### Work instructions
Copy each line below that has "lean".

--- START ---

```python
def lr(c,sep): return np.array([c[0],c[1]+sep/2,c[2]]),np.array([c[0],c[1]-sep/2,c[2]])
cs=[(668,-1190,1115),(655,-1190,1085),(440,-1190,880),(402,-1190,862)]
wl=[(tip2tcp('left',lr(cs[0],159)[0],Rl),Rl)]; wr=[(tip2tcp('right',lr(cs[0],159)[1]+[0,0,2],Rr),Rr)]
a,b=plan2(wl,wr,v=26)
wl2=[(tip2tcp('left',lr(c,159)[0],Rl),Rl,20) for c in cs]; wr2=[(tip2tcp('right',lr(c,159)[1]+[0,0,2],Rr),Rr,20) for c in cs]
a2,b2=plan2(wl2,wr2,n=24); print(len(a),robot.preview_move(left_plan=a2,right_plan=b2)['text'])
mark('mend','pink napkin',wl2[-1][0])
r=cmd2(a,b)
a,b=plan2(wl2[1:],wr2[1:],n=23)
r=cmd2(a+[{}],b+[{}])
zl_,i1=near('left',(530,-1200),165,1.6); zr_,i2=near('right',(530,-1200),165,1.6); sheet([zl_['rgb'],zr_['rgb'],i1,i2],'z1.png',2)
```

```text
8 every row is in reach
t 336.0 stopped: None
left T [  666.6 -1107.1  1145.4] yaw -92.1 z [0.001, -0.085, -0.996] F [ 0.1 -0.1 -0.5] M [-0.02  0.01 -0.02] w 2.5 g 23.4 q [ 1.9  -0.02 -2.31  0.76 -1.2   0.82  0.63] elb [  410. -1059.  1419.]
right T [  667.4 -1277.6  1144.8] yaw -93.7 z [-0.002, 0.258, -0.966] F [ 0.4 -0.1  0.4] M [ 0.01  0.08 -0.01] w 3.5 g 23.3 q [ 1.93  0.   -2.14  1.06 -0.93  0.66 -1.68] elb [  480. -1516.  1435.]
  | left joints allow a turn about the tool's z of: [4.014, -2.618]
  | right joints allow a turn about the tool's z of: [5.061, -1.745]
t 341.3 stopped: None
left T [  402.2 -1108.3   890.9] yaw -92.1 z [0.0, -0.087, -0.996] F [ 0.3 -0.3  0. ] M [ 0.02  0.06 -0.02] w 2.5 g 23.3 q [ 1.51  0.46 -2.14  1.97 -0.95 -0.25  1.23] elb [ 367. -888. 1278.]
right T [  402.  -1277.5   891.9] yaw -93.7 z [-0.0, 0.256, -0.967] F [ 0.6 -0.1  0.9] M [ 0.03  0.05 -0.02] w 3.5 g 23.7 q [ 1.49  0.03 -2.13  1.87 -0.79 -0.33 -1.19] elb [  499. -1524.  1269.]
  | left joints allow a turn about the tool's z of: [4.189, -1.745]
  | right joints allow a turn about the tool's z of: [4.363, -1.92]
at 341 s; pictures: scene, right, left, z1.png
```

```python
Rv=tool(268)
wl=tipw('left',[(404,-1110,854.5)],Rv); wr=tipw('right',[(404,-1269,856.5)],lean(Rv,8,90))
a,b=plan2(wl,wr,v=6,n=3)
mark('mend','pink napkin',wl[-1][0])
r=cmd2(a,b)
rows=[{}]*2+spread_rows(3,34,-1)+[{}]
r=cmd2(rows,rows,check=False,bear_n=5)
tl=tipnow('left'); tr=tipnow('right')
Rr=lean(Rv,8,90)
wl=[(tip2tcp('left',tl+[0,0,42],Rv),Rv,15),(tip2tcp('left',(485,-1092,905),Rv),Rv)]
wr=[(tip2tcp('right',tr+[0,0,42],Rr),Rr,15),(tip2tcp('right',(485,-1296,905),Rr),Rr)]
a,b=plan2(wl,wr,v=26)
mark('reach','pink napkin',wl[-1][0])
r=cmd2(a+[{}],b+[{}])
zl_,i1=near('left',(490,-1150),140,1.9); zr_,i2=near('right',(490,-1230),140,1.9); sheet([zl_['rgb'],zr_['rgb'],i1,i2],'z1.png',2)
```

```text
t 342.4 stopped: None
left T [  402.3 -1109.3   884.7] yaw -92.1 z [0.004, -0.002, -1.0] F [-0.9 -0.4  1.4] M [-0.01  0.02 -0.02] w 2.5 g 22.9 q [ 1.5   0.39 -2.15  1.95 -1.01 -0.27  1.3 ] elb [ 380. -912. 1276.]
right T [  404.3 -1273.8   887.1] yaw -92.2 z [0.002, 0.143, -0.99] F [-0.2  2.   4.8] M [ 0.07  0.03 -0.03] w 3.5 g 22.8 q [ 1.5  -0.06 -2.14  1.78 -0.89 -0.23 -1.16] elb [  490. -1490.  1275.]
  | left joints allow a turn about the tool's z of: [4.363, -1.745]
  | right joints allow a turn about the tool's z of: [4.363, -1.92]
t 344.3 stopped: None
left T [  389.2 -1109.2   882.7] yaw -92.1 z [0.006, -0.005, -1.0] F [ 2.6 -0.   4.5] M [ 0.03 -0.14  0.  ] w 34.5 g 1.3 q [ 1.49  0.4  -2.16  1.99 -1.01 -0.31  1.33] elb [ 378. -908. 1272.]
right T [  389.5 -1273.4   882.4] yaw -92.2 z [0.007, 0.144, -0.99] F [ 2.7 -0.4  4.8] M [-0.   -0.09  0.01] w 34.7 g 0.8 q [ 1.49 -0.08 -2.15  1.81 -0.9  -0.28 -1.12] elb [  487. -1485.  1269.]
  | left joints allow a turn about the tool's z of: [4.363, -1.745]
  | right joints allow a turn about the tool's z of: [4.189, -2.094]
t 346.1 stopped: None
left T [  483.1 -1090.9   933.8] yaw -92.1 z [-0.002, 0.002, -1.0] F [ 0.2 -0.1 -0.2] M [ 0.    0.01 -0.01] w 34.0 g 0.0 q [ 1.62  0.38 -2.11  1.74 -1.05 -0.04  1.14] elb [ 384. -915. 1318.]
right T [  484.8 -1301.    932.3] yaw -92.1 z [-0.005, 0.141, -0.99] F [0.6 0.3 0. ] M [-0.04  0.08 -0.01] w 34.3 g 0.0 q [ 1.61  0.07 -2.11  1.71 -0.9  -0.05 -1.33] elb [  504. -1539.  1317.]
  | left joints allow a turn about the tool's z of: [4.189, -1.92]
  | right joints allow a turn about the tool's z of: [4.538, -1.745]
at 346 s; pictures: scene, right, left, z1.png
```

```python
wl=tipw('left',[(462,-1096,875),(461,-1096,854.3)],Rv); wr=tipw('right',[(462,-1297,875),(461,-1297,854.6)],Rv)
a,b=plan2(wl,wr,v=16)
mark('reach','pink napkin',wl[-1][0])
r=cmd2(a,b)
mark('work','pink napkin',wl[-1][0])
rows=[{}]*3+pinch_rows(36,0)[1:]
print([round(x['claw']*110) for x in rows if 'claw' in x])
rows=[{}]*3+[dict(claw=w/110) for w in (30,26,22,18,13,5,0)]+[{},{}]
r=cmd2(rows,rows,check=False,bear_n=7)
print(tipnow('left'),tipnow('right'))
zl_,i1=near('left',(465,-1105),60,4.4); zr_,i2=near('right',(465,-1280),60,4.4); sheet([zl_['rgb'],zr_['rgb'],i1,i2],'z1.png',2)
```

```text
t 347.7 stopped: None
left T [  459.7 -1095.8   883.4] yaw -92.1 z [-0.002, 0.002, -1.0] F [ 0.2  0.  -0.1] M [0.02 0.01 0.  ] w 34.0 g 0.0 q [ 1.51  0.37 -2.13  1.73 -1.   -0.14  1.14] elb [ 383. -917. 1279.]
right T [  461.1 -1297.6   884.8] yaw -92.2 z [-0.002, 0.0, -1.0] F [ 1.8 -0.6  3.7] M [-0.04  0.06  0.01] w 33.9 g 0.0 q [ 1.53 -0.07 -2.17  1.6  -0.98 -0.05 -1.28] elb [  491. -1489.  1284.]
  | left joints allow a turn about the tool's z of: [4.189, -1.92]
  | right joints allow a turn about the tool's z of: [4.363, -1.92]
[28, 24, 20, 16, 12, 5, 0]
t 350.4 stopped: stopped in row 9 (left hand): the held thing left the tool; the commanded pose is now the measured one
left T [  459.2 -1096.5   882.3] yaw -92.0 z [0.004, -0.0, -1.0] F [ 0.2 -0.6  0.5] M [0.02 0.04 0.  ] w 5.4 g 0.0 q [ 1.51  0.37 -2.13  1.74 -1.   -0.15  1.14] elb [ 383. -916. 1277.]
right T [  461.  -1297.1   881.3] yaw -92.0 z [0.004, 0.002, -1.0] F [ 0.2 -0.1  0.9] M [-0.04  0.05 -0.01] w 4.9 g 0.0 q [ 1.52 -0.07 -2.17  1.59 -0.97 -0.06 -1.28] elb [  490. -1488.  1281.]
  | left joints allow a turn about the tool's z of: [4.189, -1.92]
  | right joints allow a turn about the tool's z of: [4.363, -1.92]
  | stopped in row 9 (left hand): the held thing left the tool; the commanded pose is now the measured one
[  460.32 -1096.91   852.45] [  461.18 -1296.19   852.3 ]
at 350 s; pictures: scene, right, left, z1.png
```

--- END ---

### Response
wl=tipw('left',[(404,-1110,854.5)],Rv); wr=tipw('right',[(404,-1269,856.5)],lean(Rv,8,90))
Rr=lean(Rv,8,90)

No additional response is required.